Nein, das Problem liegt ganz woanders, und das erkläre ich Ihnen jetzt auch noch. Dass im EU-Bund-LänderGerangel nicht klar ist, wer in solchen Fällen zuständig ist, macht die ganze Sache so heikel. Wir haben in den vergangenen Tagen mit einigen Wissenschaftlern gesprochen. Deren Einschätzung ist leider einheitlich: Um den Zivilschutz in Deutschland ist es schlecht bestellt. Katastrophenforscher bezeichnen Pandemien wie die Vogelgrippe als Großschadensereignisse, die man nicht lokalisieren kann. Das ist ja auch klar, denn niemand kann genau wissen, wann und wo ein infizierter Vogel gefunden werden könnte. An dieser Stelle müssen wir uns als Politiker fragen, wie man solchen Krisenfällen am besten begegnen sollte. Es bedarf eines effektiven Krisenmanagements zur Optimierung von Gefahrenprognosen und angebrachter Prävention. Gezielte Informationen und effektive Entscheidungsunterstützung in solchen Situationen sind unabdingbar. Wir brauchen bei einer drohenden Pandemie natürlich eine akteurspezifische Lage- und Res

sourcendarstellung, damit man überhaupt weiß, was zu tun ist und was geleistet werden kann. Vorrangig sind in einem solchen Fall Kooperation, Koordination und Kommunikation aller beteiligten Organisationen und Institutionen, damit es zu einer richtigen Aufgabenverteilung kommt.

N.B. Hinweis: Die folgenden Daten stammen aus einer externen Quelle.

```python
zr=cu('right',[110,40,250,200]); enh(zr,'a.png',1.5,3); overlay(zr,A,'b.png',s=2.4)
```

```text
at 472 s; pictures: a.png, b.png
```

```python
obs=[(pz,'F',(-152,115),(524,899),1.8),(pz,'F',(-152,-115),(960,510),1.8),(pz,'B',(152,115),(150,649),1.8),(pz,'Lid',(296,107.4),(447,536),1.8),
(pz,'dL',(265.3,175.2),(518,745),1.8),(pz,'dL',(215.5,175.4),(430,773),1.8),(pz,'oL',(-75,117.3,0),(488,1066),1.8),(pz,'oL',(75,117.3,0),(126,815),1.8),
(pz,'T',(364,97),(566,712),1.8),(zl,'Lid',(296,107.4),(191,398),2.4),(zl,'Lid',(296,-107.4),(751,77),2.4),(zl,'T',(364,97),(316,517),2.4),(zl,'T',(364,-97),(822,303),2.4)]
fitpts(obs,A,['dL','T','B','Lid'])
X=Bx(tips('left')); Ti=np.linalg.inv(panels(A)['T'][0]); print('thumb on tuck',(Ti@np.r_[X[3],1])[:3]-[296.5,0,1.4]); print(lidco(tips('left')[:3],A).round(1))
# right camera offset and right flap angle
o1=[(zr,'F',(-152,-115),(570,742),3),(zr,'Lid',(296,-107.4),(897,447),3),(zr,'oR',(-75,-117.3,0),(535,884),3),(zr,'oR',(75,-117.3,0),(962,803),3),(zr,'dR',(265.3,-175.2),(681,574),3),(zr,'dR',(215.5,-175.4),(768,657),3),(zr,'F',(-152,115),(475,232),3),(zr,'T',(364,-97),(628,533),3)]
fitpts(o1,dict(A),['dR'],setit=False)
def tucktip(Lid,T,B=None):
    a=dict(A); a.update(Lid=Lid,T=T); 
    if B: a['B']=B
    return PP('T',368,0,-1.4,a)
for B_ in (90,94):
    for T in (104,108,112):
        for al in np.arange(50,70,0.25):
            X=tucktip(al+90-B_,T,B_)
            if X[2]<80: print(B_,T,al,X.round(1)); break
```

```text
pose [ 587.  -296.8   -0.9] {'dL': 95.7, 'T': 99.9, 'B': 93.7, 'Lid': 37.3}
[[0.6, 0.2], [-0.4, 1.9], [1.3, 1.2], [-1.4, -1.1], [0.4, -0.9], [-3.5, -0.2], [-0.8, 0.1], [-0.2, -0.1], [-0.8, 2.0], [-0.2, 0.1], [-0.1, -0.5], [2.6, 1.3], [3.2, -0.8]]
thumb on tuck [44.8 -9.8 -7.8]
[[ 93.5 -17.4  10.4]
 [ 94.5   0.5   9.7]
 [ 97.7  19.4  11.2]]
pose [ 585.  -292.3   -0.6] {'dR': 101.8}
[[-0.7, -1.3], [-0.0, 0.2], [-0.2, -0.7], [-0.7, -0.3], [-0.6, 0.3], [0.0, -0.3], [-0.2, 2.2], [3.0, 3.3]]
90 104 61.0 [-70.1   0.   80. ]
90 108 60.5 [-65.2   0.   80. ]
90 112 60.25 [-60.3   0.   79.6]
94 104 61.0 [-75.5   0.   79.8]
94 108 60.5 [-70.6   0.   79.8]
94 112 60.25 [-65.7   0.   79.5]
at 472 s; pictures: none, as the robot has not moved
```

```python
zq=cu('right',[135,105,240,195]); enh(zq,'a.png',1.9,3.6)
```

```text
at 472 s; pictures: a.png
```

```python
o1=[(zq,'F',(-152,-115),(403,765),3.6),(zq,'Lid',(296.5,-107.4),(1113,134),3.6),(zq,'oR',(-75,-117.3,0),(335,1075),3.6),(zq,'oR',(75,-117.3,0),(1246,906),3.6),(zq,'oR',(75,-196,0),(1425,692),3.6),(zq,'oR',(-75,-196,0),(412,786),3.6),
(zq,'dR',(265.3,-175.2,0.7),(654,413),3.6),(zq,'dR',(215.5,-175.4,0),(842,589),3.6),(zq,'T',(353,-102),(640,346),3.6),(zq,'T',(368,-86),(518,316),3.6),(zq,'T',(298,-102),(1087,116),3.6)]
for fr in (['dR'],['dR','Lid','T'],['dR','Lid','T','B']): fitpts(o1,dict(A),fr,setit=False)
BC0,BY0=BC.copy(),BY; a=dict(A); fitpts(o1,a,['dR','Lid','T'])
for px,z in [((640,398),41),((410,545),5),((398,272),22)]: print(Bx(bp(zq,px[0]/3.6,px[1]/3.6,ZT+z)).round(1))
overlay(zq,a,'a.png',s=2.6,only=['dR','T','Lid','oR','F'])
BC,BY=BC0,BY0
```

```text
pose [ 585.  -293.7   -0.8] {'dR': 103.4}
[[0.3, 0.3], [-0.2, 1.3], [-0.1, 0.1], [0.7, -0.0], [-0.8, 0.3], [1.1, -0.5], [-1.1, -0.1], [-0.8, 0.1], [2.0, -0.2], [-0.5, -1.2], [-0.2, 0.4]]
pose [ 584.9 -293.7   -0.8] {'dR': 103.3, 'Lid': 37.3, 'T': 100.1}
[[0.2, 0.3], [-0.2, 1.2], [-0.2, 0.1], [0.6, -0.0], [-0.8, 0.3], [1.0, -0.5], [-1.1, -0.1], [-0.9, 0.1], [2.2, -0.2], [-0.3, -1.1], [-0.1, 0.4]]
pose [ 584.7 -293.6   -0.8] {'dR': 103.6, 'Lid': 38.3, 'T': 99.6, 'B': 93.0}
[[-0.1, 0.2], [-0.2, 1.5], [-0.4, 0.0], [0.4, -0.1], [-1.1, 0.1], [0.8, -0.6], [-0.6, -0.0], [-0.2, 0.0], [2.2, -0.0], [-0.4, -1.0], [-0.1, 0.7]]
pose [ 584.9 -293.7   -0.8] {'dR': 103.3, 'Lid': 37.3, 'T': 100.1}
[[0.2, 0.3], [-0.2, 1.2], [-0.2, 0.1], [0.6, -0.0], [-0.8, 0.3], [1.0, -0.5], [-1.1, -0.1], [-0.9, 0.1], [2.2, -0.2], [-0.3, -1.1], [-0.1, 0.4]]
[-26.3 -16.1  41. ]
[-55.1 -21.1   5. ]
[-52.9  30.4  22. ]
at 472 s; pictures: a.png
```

Es ist bekannt, dass es in Deutschland Notfallpläne gibt. Wie effektiv sie sind, wird immer erst sichtbar, wenn der Ernstfall eingetreten ist. Im Vorwege werden aber deutliche Mängel im System des Zivilschutzes sichtbar. Wir haben uns einmal umgehört, was für Programme es im Zivilschutz so gibt. Es gibt bereits das so genannte deNIS-II-Programm, das in Bund und Ländern angewendet wird. Ziel dieses Informationssystems ist es, ein Netzwerk im Bereich des Zivil- und Katastrophenschutzes aufzubauen, um das Krisenmanagement bei außergewöhnlichen Gefahrenlagen zu unterstützen. Nur die Entscheidungsträger bei Bund und Ländern, die bei großflächigen Gefahrenlagen die Maßnahmen zum Schutz der Bevölkerung einleiten, haben über ein geschlossenes Netzwerk Zugang zu diesem System. Aber wenn man nicht weiß, ob man überhaupt Entscheidungsträger ist, dann wird es schwierig.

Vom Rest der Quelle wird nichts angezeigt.